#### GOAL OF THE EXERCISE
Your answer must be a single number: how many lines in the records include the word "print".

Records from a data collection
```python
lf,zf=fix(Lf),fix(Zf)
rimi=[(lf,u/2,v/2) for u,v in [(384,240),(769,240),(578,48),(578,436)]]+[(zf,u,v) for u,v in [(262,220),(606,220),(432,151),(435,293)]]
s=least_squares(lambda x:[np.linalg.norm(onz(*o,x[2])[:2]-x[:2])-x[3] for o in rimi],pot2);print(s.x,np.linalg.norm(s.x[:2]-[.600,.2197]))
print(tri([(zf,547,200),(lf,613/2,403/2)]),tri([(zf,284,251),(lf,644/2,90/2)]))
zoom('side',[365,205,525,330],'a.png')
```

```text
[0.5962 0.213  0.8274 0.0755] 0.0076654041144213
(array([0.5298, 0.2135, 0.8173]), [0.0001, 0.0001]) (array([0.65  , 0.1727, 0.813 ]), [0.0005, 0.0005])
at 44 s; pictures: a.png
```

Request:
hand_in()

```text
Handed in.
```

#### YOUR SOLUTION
2